Following is a summary of the series of articles shared/written by Linda Xie on the concepts of decentralized finance, NFTs & DAOs . I found these articles very insightful as a beginner as it is rich with use cases.
Decentralized finance
Decentralized finance, also referred to as “DeFi” or open finance, aims to recreate traditional financial systems (such as lending, borrowing, derivatives, and exchange) with automation in place of middlemen.
- Stablecoins. A building block of decentralized finance. Unlike cryptocurrencies like Bitcoin or Ethereum that are known for their price volatility, a stablecoin is engineered to remain “stable” at exactly 1.00 units of fiat. Most stablecoins are pegged to the USD, but some are in other fiat currencies like the Chinese RMB.
- Decentralized lending. Programmatically take out a loan on the blockchain. No bank account required.
- Decentralized exchanges. Buy and sell cryptocurrencies through a blockchain, rather than a centralized exchange like Coinbase. In principle, a machine can trade on these!
- Collateralization. Provide digital assets to collateralize your decentralized loans, providing the lender some recourse in the event of default.
- Decentralized Identity. Identities are used in the context of smart contracts for things like assessing your creditworthiness for a decentralized loan.
- Composability. Snapping together DeFi functions that do different things, much like software libraries.

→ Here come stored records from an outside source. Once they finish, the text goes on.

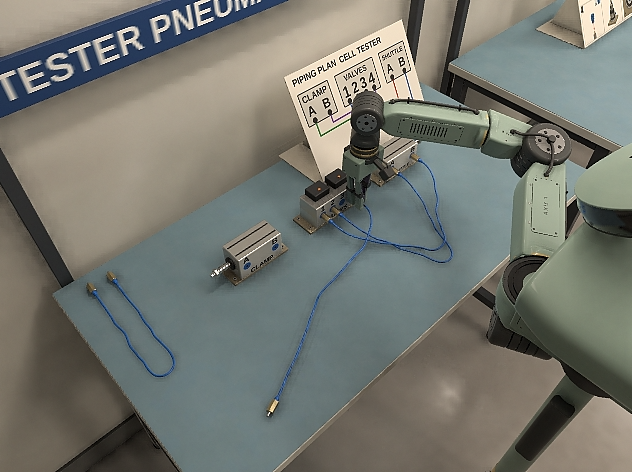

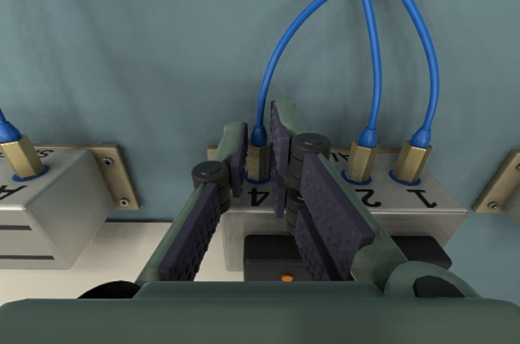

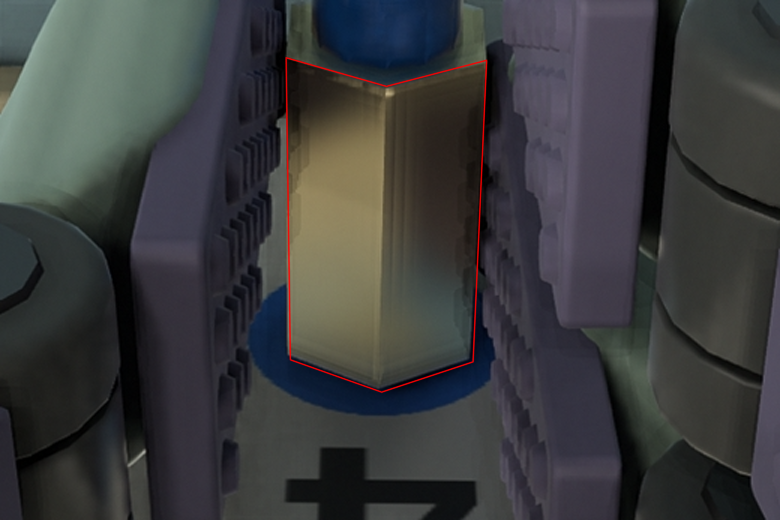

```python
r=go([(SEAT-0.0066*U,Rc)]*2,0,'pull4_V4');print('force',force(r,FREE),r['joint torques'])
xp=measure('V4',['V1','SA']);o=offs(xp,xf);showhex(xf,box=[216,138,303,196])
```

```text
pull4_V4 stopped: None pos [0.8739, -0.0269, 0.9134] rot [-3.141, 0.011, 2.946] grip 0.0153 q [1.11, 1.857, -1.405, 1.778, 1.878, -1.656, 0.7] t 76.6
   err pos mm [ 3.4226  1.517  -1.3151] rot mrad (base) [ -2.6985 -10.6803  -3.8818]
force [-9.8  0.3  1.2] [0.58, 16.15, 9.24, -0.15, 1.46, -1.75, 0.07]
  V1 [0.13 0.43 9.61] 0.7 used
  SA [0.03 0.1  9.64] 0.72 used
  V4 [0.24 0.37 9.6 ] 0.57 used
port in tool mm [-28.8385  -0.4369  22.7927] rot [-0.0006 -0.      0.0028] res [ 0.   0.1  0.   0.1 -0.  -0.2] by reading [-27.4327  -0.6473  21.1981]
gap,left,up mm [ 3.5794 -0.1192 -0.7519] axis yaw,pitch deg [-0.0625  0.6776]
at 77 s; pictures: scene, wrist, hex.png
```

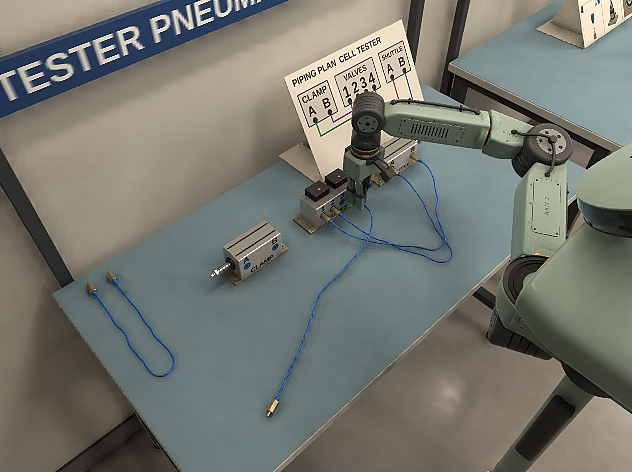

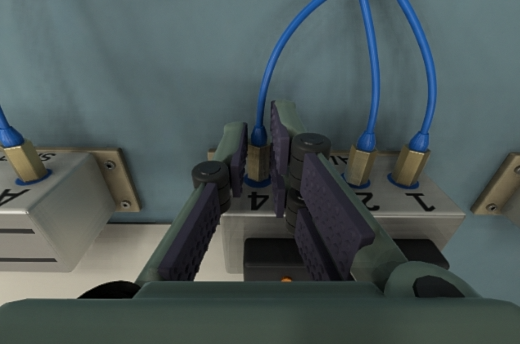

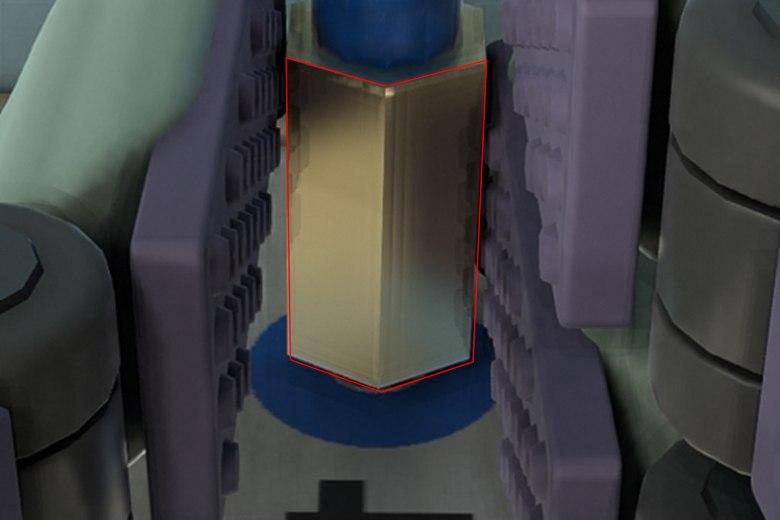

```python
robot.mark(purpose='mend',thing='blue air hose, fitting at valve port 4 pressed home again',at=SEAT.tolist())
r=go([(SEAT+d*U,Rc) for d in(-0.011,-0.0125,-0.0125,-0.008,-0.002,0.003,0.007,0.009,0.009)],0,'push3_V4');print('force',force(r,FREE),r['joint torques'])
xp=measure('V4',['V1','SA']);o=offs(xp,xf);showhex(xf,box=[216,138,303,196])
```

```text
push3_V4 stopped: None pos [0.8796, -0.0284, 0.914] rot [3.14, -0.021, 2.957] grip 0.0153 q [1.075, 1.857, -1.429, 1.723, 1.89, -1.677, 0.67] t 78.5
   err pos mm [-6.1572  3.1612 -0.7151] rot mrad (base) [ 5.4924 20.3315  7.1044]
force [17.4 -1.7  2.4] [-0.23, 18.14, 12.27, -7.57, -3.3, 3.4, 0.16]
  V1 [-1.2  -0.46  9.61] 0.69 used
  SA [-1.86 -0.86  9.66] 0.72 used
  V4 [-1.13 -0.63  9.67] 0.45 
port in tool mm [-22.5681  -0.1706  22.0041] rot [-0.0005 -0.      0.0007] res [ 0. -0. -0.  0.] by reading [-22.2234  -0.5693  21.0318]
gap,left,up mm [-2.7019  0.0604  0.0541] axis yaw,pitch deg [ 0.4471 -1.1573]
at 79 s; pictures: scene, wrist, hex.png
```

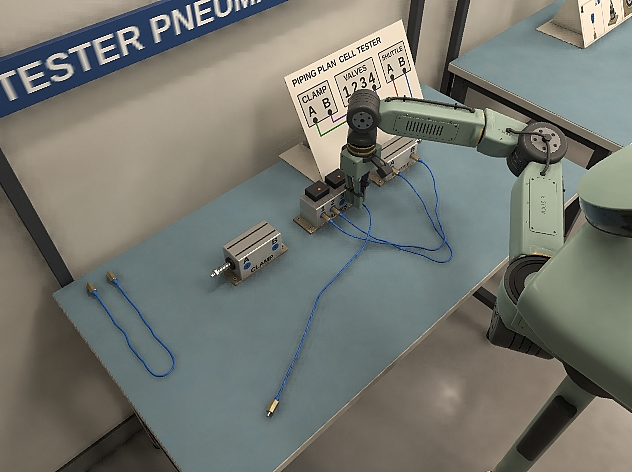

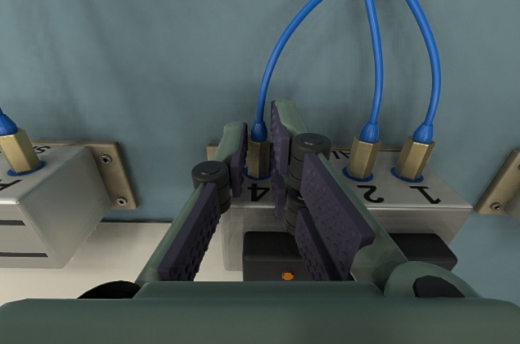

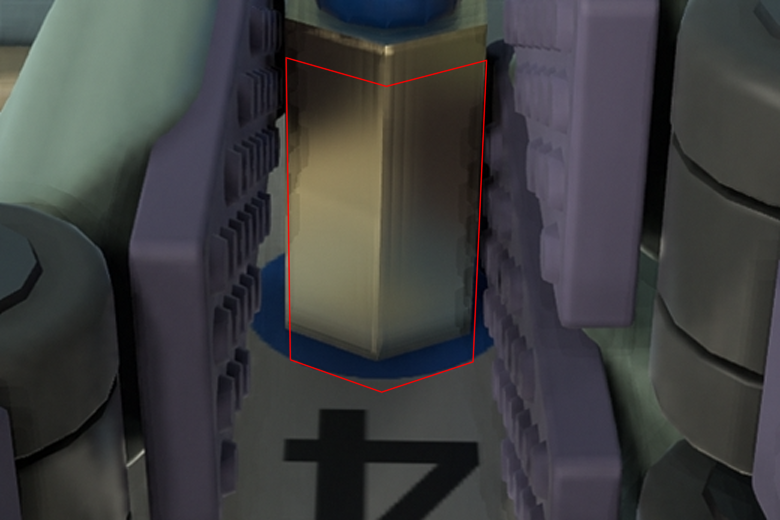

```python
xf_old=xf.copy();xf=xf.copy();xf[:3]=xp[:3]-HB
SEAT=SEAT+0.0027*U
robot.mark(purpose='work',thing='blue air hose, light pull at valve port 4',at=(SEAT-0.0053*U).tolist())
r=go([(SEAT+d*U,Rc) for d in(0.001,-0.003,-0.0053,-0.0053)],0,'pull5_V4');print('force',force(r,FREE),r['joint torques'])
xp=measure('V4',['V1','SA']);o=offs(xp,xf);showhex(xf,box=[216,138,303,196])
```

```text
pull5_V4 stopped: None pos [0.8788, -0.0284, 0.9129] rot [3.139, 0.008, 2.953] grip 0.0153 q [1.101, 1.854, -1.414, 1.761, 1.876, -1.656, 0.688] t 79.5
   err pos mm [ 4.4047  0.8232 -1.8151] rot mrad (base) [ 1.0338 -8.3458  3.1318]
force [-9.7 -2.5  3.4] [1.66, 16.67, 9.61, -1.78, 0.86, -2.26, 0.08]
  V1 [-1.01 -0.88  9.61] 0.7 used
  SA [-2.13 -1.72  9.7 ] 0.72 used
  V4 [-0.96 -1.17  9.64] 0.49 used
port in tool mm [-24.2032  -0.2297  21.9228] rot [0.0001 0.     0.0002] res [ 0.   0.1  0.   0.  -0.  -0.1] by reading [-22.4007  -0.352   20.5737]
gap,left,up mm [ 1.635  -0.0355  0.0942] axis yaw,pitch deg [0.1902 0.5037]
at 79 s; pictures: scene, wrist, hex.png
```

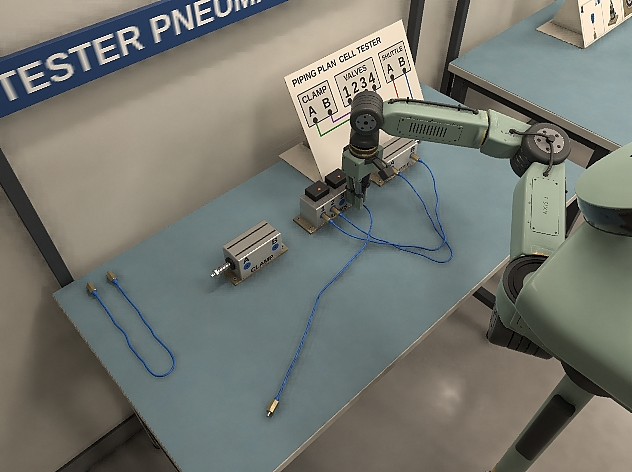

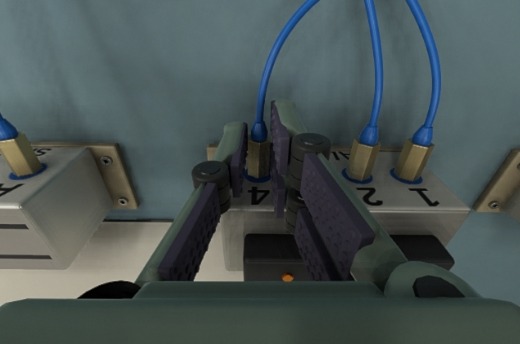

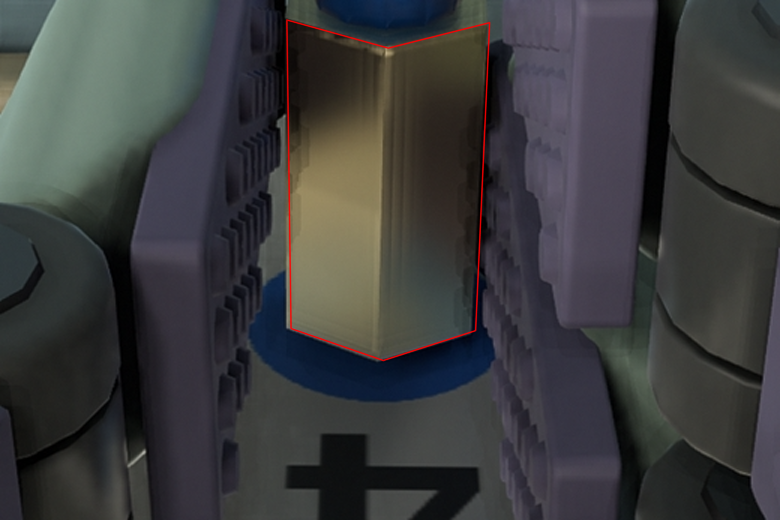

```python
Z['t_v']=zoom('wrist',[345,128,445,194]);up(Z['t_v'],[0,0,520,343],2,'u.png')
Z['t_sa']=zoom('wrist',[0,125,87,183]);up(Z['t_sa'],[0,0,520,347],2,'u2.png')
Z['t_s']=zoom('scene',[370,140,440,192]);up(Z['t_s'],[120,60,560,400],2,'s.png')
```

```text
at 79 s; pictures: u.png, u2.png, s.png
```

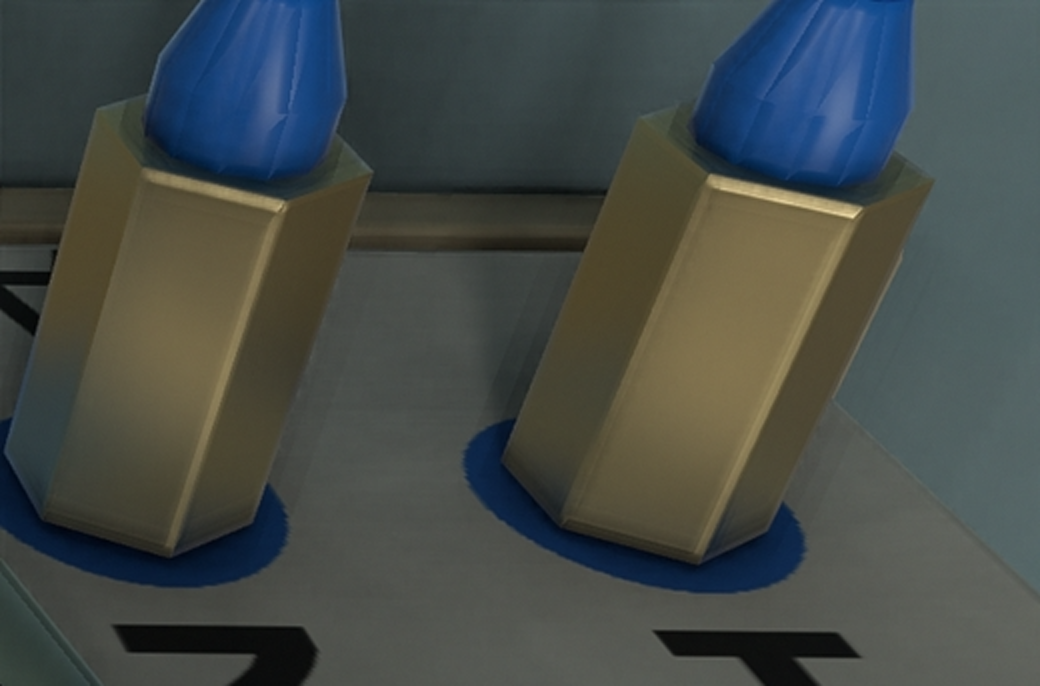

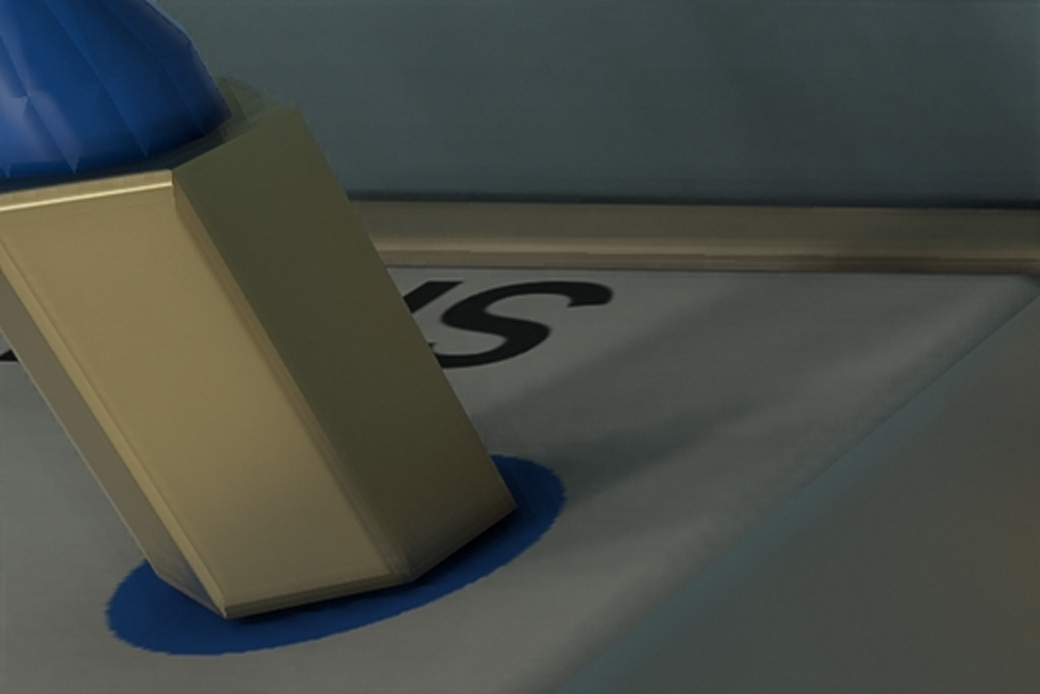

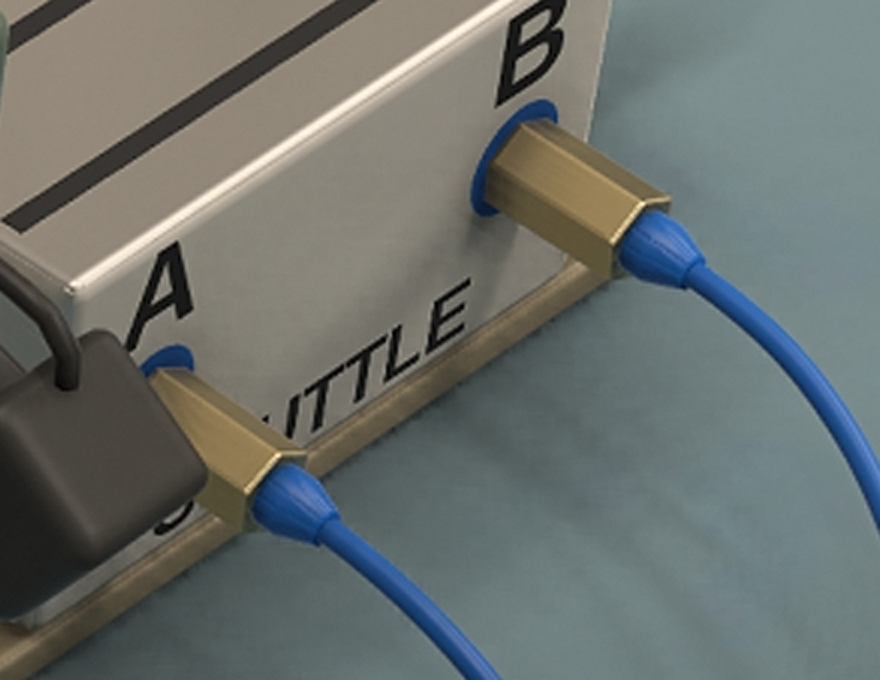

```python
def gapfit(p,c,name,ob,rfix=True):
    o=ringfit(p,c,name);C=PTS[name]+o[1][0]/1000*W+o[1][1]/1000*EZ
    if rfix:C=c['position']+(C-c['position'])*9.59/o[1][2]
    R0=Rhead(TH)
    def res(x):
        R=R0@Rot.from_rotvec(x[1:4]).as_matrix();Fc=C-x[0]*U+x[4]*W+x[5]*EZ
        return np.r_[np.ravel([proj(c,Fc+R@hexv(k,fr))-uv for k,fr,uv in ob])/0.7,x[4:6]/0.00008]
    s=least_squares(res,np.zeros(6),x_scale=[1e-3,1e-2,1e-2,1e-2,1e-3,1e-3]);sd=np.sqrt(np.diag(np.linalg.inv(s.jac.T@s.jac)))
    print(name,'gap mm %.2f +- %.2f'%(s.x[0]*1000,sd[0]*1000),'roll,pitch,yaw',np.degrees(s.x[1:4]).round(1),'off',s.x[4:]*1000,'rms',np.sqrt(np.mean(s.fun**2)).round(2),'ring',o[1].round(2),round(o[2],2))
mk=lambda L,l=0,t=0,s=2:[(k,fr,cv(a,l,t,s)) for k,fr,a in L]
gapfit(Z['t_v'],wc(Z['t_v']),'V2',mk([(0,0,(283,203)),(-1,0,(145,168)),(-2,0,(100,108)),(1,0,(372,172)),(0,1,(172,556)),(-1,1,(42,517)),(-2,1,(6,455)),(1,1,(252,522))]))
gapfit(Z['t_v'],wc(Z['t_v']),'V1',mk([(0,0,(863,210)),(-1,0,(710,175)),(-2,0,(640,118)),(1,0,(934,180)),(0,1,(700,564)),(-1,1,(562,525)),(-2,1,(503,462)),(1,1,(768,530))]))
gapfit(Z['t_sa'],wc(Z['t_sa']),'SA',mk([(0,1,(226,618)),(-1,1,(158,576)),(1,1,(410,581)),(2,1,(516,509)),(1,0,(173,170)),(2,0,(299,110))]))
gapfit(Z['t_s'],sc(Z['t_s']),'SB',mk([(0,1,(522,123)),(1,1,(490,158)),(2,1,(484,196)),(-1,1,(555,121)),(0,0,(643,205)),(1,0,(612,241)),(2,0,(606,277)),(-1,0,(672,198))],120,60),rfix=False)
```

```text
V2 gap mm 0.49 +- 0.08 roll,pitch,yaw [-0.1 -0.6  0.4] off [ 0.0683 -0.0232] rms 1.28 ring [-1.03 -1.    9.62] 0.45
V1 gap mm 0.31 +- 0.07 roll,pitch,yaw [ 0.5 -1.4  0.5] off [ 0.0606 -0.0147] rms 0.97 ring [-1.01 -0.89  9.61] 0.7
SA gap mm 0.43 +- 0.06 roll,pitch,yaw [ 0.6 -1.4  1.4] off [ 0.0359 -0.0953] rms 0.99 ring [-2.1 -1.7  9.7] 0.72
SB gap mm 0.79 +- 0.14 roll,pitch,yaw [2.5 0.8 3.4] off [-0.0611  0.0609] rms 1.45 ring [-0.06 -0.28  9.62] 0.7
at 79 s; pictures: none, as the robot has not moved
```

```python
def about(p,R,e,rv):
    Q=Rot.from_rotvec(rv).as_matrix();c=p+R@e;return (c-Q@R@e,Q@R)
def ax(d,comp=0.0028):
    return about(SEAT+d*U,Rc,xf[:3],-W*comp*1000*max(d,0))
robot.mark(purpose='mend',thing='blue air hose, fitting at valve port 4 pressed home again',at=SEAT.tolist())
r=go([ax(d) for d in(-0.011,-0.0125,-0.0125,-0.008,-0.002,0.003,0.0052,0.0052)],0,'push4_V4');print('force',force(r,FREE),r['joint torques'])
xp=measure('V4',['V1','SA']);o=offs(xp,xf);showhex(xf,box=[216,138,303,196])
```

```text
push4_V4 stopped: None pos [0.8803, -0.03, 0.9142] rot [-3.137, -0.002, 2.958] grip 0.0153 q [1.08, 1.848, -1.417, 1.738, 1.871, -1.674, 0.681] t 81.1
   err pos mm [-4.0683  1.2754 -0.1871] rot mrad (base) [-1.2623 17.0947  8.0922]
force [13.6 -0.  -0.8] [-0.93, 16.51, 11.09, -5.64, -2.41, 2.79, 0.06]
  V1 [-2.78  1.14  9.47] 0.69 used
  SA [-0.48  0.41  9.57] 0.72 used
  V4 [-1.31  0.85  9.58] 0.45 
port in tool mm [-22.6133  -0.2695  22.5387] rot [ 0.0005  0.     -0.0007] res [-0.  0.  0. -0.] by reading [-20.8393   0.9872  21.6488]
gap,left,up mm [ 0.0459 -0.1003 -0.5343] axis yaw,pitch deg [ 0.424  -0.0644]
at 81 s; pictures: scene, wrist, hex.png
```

For example, if one contract takes in crypto and generates interest, the second contract could automatically reinvest that interest.
- Risk management. High returns in DeFi are often accompanied by even higher risks. Fortunately, new tools are arising to help hedge these risks.
NFTs
Non-fungible token (NFT) is a term used to describe a unique digital asset whose ownership is tracked on a blockchain, such as Ethereum.
- NFTs are powerful because, when combined with other financial building blocks on Ethereum, they allow anyone to issue, own, and trade them
- NFT activity can go well past trading and include actions like being able to borrow and lend, support fractional ownership (e.g. NIFTEX), or use it as collateral in taking out a loan (e.g. NFTfi).
- NFTs can have wide impact on Art, Gaming. Social tokens also seem to have huge potential.
- The interesting part about social tokens is that it can represent anything from a person’s time to specialized access to collective ownership of a community. There is a lot of potential for social tokens and I expect many more creators to issue them in the future.
DAOs
A decentralized autonomous organization (DAO) is a group organized around a mission that coordinates through a shared set of rules enforced on a blockchain.
- One of the main benefits of a DAO is that they are more transparent than traditional companies since all actions and funding in the DAO are viewable by anyone. This significantly reduces the risk of corruption and censorship.
- DAOs are powerful ways to organize but there may be potential issues with them and they aren’t the ideal system for everything. While DAOs can replace aspects of legal contracts with code and save a tremendous amount of operational overhead, in some cases there are no legal protections outside of the rules outlined by the smart contracts facilitating the DAO.
- Depending on how the DAO is set up, it might be more difficult to coordinate and move quickly compared to centralized leadership like a CEO making quick decisions when necessary.
- Concept of Protocol politicians seems interesting to me.
Social tokens
Social tokens are tokens issued by individual creators or communities that enable community members to collaborate and share ownership in the value created together. Social tokens can be earned as rewards for contributing to the group and can be used for purposes such as granting access to a chat group or voting on community decisions. “Social token” is a broad term that encompasses personal tokens (formed around an individual), community tokens (formed around a community), and creator tokens (formed around a creator).
This article is also published on Mirror.